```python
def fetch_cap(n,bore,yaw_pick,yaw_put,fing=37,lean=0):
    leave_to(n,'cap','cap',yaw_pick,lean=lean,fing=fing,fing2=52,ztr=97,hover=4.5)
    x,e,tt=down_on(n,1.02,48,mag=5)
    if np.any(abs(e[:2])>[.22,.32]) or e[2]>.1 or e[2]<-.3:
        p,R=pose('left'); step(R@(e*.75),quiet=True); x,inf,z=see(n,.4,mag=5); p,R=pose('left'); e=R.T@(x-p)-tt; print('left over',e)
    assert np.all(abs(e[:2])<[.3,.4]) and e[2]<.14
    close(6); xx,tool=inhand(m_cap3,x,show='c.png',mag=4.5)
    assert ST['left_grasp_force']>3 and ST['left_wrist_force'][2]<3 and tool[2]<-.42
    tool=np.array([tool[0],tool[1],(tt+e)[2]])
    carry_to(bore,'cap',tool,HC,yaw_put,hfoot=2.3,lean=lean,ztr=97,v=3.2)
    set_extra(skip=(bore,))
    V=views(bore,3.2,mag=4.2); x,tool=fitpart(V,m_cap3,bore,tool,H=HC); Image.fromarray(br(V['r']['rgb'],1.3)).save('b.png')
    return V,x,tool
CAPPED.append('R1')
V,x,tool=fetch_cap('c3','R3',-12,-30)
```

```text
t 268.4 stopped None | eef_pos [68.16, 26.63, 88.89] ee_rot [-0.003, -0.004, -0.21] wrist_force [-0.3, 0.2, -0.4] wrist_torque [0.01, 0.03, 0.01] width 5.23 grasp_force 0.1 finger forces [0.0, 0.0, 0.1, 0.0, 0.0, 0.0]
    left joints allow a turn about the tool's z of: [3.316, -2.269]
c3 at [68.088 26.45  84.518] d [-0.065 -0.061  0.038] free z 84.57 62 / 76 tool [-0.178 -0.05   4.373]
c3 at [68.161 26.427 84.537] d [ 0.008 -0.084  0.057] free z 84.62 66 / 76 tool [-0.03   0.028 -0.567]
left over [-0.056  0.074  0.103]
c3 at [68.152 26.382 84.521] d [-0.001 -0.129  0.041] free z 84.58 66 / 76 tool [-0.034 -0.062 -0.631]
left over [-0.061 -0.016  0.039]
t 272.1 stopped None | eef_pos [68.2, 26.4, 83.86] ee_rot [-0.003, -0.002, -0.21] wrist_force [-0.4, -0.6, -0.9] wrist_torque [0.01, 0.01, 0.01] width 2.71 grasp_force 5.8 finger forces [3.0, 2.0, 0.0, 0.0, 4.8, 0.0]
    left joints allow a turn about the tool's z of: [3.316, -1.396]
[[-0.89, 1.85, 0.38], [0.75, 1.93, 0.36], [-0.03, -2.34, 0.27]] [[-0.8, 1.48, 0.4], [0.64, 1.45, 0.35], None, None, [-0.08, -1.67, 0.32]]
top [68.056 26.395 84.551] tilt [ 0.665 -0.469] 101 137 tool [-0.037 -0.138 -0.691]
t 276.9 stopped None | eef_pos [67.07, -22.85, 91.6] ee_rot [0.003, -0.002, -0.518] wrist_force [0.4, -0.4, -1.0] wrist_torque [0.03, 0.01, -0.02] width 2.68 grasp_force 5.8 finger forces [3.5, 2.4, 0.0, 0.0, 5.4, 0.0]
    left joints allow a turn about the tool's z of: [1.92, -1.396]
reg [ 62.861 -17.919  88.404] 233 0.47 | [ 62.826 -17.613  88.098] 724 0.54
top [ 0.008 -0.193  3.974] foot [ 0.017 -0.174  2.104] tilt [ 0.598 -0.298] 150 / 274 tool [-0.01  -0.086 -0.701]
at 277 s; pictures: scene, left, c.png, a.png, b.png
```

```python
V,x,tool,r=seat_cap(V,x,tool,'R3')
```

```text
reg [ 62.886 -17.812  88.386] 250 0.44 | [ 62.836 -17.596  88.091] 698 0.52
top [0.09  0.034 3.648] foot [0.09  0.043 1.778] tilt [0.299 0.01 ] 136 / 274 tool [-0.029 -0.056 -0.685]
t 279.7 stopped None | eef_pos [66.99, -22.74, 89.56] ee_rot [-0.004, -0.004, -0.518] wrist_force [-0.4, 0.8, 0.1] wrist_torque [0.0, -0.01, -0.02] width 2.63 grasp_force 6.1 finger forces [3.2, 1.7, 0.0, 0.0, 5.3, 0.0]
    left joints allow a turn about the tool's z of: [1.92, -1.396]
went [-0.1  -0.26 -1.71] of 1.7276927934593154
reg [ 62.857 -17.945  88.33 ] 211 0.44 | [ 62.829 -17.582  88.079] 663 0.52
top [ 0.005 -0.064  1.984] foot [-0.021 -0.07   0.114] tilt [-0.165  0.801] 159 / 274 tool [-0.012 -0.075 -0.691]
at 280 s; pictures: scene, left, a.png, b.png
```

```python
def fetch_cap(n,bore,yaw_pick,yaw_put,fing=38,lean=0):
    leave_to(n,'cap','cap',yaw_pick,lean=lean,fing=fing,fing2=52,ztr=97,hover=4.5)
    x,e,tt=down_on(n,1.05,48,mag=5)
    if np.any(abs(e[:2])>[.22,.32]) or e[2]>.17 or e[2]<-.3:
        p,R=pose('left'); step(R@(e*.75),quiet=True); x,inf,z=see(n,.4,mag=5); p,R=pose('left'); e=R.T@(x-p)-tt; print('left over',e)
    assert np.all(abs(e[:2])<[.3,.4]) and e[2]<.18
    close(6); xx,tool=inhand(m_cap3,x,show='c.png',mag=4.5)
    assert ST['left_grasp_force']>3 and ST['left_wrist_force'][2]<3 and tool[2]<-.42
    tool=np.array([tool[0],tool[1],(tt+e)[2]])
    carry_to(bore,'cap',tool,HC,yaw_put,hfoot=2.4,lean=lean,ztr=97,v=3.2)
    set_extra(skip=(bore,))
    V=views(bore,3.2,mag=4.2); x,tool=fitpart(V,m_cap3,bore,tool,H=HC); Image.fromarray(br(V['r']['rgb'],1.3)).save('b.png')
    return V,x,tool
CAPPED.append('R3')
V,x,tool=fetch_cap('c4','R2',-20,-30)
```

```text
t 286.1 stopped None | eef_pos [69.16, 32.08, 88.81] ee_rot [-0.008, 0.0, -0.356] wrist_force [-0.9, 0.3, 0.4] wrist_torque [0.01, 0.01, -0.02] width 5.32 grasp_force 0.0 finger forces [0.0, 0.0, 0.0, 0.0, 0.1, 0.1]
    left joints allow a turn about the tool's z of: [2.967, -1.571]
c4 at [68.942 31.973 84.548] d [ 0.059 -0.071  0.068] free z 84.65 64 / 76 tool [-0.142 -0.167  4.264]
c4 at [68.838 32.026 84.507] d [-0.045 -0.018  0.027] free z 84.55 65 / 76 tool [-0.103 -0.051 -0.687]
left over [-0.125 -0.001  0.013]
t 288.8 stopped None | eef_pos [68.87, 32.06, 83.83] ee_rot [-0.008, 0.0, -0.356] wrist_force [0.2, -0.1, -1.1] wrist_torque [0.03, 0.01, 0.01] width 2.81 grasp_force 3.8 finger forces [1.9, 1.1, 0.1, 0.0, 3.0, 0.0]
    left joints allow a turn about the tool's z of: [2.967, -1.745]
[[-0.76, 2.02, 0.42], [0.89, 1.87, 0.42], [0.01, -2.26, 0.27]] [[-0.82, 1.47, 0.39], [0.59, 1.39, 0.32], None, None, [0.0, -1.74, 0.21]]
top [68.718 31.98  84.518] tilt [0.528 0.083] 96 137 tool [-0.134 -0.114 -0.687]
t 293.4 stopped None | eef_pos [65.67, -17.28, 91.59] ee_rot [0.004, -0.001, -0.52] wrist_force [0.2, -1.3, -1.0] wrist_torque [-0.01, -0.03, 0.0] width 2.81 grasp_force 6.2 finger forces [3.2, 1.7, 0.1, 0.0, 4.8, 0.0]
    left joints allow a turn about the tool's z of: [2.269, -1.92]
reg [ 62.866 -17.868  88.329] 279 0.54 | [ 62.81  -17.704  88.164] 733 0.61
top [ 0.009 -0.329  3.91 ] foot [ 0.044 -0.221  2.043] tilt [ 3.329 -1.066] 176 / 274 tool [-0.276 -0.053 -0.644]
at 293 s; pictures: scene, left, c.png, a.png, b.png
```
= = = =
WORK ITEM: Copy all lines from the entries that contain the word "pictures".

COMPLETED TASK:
at 277 s; pictures: scene, left, c.png, a.png, b.png
at 280 s; pictures: scene, left, a.png, b.png
at 293 s; pictures: scene, left, c.png, a.png, b.png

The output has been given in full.